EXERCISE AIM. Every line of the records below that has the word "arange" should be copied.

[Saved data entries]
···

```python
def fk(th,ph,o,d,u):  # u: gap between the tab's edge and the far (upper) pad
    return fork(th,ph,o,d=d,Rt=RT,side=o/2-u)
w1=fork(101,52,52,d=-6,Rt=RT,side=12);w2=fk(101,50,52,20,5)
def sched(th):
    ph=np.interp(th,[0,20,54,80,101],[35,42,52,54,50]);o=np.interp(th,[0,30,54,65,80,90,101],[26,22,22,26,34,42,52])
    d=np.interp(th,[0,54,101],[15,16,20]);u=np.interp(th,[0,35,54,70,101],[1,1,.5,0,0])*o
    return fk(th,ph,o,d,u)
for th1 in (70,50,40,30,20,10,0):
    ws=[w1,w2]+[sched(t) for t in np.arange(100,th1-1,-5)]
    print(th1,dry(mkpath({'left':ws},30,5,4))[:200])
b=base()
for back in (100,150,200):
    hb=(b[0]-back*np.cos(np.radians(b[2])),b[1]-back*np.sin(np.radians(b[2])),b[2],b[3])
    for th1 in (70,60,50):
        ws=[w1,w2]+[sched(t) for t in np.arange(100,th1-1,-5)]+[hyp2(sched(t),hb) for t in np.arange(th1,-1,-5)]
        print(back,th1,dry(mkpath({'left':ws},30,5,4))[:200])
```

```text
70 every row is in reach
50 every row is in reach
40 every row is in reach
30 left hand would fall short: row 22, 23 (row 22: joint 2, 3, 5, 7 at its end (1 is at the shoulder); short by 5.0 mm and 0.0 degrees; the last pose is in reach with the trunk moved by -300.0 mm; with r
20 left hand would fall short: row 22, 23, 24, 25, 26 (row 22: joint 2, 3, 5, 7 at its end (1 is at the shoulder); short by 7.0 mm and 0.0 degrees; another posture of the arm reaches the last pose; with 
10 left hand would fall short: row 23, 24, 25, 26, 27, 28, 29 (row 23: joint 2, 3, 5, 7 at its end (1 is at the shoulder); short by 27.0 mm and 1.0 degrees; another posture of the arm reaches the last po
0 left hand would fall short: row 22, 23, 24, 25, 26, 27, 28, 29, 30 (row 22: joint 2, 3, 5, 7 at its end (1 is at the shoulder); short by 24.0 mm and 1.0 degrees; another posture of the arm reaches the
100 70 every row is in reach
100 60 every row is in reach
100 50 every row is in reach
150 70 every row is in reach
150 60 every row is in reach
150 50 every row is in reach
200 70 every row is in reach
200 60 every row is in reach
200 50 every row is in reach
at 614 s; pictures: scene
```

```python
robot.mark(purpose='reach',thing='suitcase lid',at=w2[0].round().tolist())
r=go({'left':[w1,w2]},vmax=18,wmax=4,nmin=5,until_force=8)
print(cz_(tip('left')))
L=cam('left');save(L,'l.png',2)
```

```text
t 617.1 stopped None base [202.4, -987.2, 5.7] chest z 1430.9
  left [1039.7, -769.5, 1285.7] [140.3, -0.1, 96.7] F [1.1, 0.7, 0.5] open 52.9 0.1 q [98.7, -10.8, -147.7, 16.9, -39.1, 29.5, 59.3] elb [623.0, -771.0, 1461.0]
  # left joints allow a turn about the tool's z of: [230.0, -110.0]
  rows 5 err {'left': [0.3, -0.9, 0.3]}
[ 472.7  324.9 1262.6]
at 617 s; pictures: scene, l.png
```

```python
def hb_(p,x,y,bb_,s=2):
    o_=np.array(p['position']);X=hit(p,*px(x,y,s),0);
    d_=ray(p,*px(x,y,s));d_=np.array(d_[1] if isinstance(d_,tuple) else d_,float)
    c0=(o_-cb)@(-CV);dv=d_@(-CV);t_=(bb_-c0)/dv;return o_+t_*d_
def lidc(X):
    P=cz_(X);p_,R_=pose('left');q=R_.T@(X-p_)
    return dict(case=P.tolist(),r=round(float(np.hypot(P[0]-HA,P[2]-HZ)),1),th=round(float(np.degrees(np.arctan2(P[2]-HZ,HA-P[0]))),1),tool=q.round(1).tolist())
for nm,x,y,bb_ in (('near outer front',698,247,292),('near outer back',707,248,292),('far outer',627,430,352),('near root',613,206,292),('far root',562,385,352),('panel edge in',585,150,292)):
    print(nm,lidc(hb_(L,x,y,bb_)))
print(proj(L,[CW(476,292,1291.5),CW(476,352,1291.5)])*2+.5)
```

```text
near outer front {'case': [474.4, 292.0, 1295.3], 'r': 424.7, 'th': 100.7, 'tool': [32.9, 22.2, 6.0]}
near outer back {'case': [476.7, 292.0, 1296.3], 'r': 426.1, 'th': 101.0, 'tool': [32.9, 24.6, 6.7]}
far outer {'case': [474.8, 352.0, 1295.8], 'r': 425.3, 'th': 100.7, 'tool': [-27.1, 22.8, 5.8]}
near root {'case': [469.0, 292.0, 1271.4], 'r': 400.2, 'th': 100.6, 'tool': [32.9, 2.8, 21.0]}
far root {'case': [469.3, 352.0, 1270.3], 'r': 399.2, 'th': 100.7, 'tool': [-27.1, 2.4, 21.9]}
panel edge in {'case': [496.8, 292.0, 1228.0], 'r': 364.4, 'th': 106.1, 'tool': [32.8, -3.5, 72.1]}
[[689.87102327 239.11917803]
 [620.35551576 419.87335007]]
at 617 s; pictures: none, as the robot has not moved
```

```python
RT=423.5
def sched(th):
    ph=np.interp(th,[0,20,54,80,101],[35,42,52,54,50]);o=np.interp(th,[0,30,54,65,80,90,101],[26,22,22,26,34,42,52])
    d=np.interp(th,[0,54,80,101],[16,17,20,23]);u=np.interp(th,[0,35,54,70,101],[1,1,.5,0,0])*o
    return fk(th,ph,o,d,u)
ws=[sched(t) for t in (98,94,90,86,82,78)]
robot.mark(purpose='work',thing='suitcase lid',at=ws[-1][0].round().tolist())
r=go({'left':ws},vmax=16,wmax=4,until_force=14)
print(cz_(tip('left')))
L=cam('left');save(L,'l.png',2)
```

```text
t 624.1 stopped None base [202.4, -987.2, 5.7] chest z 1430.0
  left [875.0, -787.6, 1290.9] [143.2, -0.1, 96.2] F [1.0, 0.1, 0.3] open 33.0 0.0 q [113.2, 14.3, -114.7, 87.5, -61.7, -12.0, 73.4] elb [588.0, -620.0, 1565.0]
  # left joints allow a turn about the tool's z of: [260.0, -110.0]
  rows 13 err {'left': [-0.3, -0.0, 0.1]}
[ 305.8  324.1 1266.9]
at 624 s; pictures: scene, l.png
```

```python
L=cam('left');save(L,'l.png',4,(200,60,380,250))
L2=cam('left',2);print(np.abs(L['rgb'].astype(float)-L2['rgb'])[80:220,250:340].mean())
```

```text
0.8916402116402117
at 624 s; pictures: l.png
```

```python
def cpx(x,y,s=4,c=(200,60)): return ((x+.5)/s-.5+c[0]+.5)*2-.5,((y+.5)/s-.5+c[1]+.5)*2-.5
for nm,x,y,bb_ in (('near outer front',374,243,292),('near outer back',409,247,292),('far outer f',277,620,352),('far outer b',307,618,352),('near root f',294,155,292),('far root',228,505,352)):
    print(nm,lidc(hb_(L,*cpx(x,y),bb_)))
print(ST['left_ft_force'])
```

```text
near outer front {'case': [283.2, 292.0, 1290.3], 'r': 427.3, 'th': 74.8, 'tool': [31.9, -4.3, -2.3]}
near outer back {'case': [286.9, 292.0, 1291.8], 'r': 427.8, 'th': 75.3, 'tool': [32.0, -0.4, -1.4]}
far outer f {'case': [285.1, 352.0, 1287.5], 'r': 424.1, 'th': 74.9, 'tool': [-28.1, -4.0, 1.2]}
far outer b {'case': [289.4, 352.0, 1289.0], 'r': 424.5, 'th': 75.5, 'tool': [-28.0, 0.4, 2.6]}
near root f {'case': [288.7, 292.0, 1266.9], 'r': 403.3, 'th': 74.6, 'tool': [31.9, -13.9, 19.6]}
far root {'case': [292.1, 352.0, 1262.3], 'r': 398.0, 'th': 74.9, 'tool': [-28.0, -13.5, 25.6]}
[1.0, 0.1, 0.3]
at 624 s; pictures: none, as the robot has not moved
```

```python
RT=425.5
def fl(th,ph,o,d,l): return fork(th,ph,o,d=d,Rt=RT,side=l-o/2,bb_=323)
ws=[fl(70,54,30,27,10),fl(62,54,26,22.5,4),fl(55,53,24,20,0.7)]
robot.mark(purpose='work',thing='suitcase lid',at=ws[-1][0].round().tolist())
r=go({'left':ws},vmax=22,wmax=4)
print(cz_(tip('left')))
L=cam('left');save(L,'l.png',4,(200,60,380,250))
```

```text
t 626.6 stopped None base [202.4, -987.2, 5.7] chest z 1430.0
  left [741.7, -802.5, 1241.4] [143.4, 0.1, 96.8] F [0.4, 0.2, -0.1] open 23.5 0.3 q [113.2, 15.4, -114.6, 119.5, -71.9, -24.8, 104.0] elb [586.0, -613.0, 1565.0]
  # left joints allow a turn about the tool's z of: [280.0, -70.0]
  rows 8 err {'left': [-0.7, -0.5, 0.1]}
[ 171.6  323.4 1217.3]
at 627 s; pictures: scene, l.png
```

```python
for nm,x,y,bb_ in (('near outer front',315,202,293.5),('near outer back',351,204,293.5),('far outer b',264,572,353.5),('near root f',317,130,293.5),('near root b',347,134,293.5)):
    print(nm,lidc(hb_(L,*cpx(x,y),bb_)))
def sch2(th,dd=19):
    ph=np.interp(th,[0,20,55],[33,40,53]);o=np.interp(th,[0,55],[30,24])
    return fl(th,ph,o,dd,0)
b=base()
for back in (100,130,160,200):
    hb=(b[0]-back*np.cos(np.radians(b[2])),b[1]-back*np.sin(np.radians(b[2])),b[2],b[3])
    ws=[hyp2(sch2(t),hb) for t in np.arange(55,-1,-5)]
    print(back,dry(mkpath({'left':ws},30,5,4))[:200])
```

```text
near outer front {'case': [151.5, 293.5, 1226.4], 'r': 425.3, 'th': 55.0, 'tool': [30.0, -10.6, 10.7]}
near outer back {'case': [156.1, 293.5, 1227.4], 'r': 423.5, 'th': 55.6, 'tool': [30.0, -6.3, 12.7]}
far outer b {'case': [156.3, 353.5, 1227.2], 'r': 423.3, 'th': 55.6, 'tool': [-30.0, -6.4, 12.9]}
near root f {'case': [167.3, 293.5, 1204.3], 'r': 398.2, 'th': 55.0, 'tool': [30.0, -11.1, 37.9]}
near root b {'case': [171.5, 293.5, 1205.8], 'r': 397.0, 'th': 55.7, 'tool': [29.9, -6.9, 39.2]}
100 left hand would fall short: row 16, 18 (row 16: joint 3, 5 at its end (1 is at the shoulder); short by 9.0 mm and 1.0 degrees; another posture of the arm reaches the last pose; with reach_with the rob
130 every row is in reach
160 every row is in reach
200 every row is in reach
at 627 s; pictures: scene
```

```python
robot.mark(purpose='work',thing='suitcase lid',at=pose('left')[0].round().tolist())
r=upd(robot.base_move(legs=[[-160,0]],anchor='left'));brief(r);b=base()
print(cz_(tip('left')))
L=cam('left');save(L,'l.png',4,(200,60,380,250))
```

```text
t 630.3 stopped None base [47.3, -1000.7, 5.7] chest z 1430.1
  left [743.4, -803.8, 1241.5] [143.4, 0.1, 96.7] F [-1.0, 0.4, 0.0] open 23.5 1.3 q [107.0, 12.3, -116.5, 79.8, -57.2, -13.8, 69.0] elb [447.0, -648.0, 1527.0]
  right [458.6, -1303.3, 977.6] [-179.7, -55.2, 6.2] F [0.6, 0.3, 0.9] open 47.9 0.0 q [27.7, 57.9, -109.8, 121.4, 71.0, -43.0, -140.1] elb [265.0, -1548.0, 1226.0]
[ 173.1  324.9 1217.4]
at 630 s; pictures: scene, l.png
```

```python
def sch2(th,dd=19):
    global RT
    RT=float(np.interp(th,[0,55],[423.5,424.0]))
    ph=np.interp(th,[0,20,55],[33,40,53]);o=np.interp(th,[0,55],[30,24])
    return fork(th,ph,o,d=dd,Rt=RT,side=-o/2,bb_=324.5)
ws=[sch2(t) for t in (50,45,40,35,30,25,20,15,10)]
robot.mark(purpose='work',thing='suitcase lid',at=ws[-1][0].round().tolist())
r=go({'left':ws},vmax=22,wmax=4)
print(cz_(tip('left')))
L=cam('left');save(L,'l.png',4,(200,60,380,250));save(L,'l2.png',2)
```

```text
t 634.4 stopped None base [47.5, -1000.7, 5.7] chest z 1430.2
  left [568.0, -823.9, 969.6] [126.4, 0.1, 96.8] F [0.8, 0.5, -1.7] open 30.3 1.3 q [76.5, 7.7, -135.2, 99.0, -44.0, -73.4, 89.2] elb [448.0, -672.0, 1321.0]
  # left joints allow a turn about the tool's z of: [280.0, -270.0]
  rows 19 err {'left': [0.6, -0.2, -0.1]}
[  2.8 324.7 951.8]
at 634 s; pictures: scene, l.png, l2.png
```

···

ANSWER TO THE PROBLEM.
    ws=[w1,w2]+[sched(t) for t in np.arange(100,th1-1,-5)]
        ws=[w1,w2]+[sched(t) for t in np.arange(100,th1-1,-5)]+[hyp2(sched(t),hb) for t in np.arange(th1,-1,-5)]
    ws=[hyp2(sch2(t),hb) for t in np.arange(55,-1,-5)]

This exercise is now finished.